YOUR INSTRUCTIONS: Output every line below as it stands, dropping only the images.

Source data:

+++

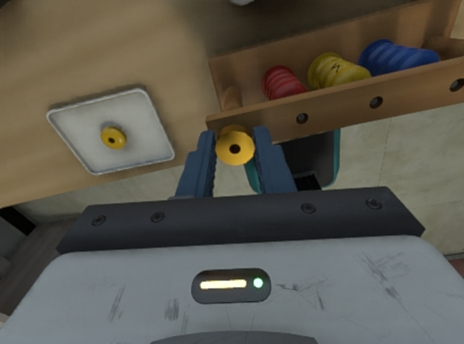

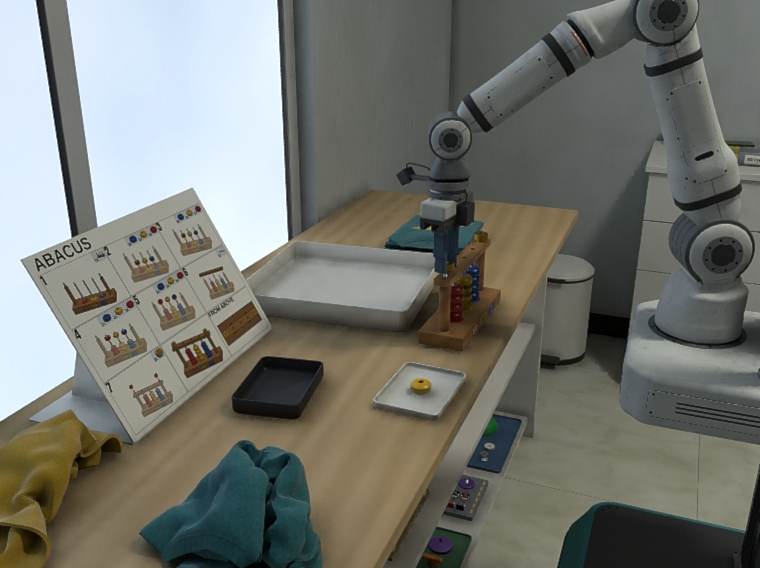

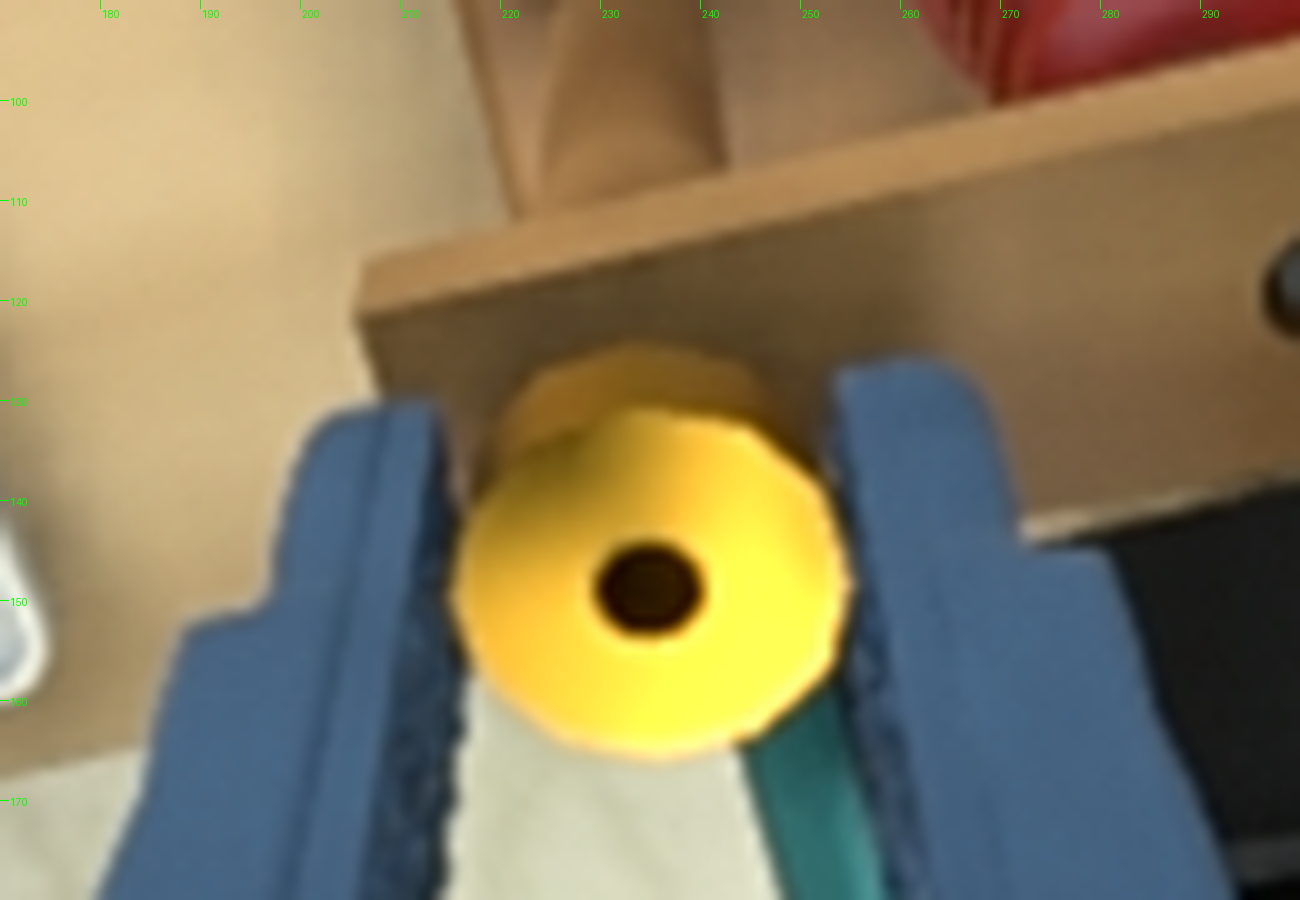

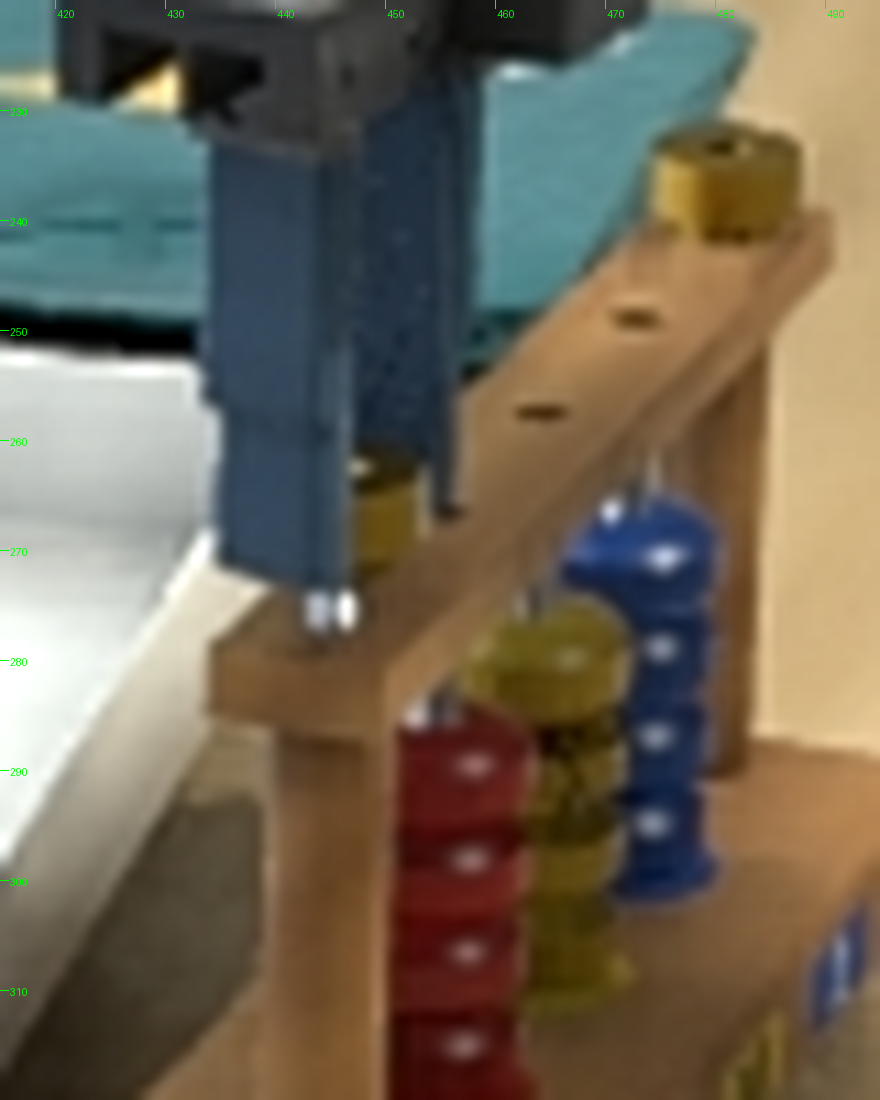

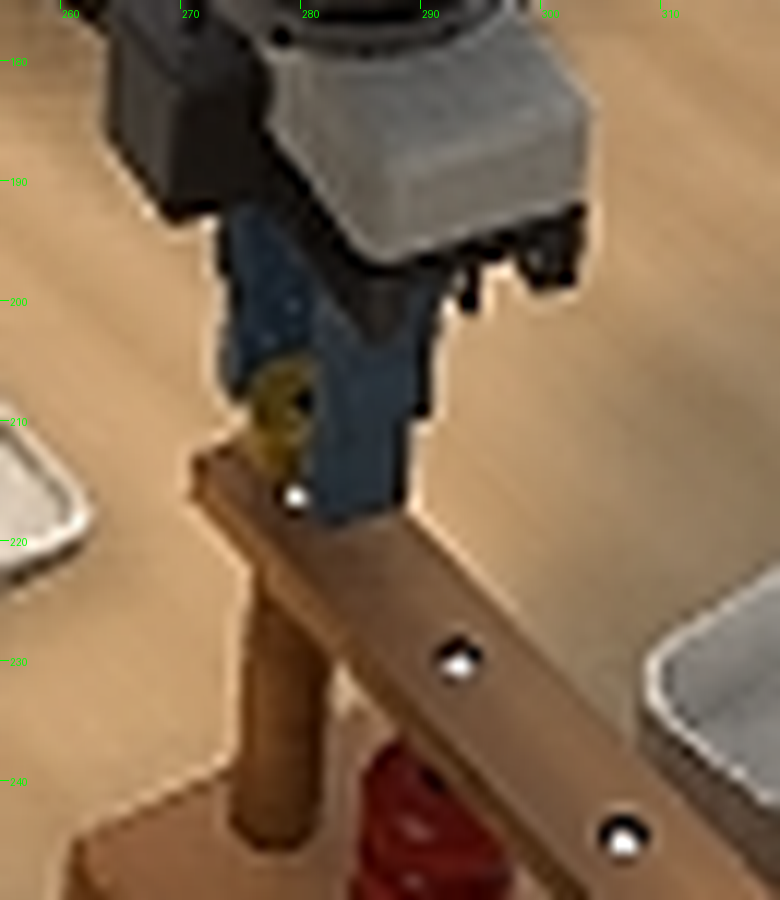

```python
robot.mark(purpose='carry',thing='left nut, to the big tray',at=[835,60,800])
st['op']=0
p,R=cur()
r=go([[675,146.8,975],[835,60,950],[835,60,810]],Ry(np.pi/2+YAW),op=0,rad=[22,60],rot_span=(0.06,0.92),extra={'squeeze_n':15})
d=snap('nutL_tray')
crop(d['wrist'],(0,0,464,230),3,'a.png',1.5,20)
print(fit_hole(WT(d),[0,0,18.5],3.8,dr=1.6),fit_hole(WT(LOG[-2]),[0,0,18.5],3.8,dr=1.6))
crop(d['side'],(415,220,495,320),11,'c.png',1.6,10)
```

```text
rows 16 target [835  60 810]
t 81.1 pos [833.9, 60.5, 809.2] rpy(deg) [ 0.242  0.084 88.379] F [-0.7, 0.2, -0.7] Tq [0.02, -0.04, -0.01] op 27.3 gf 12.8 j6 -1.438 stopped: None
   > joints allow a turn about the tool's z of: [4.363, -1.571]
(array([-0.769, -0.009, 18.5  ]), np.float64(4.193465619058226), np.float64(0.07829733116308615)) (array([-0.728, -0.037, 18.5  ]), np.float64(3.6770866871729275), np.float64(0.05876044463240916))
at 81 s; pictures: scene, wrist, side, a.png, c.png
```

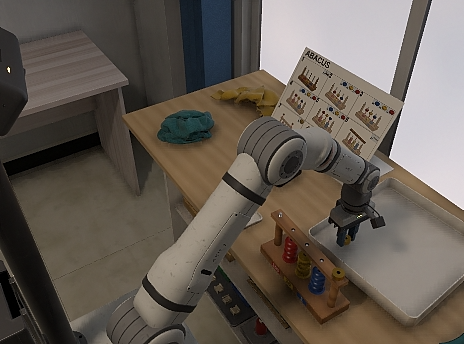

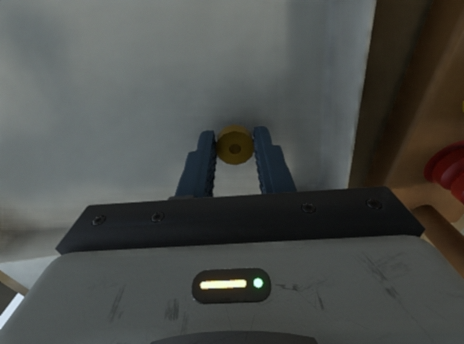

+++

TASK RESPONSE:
```python
robot.mark(purpose='carry',thing='left nut, to the big tray',at=[835,60,800])
st['op']=0
p,R=cur()
r=go([[675,146.8,975],[835,60,950],[835,60,810]],Ry(np.pi/2+YAW),op=0,rad=[22,60],rot_span=(0.06,0.92),extra={'squeeze_n':15})
d=snap('nutL_tray')
crop(d['wrist'],(0,0,464,230),3,'a.png',1.5,20)
print(fit_hole(WT(d),[0,0,18.5],3.8,dr=1.6),fit_hole(WT(LOG[-2]),[0,0,18.5],3.8,dr=1.6))
crop(d['side'],(415,220,495,320),11,'c.png',1.6,10)
```

```text
rows 16 target [835  60 810]
t 81.1 pos [833.9, 60.5, 809.2] rpy(deg) [ 0.242  0.084 88.379] F [-0.7, 0.2, -0.7] Tq [0.02, -0.04, -0.01] op 27.3 gf 12.8 j6 -1.438 stopped: None
   > joints allow a turn about the tool's z of: [4.363, -1.571]
(array([-0.769, -0.009, 18.5  ]), np.float64(4.193465619058226), np.float64(0.07829733116308615)) (array([-0.728, -0.037, 18.5  ]), np.float64(3.6770866871729275), np.float64(0.05876044463240916))
at 81 s; pictures: scene, wrist, side, a.png, c.png
```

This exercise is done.